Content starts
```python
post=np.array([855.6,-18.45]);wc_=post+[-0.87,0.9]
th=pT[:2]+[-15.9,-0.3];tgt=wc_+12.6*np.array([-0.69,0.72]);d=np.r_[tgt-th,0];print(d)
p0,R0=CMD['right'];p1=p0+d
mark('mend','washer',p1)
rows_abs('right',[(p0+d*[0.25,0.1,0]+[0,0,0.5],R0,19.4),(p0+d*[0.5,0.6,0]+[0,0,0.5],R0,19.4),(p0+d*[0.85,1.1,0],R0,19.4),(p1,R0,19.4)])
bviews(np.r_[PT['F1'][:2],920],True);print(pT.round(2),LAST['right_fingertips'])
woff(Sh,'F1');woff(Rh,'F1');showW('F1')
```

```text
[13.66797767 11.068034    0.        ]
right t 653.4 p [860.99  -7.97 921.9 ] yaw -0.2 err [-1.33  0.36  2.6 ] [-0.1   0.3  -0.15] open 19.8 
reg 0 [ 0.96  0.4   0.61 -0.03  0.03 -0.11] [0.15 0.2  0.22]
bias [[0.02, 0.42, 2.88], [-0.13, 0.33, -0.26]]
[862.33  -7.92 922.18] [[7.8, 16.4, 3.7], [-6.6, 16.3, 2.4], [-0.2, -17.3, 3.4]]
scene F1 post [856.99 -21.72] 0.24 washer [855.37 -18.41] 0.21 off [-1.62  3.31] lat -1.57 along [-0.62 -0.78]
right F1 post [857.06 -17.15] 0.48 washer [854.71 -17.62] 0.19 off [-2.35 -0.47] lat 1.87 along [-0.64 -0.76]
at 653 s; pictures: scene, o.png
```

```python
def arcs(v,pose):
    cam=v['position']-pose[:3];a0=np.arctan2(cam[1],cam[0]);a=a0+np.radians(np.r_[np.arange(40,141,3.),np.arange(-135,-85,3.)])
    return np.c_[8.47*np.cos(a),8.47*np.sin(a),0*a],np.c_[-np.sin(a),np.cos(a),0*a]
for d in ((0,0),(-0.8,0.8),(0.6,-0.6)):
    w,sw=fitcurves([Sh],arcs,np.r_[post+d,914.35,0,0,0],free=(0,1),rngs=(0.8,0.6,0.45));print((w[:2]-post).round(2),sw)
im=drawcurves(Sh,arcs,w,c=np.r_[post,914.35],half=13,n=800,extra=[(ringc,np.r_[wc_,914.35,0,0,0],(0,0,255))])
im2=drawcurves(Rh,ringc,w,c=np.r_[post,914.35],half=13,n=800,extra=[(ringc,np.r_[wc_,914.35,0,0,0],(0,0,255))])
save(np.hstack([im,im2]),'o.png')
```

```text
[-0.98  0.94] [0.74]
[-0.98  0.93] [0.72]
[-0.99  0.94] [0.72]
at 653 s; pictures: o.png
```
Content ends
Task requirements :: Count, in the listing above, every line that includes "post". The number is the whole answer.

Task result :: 6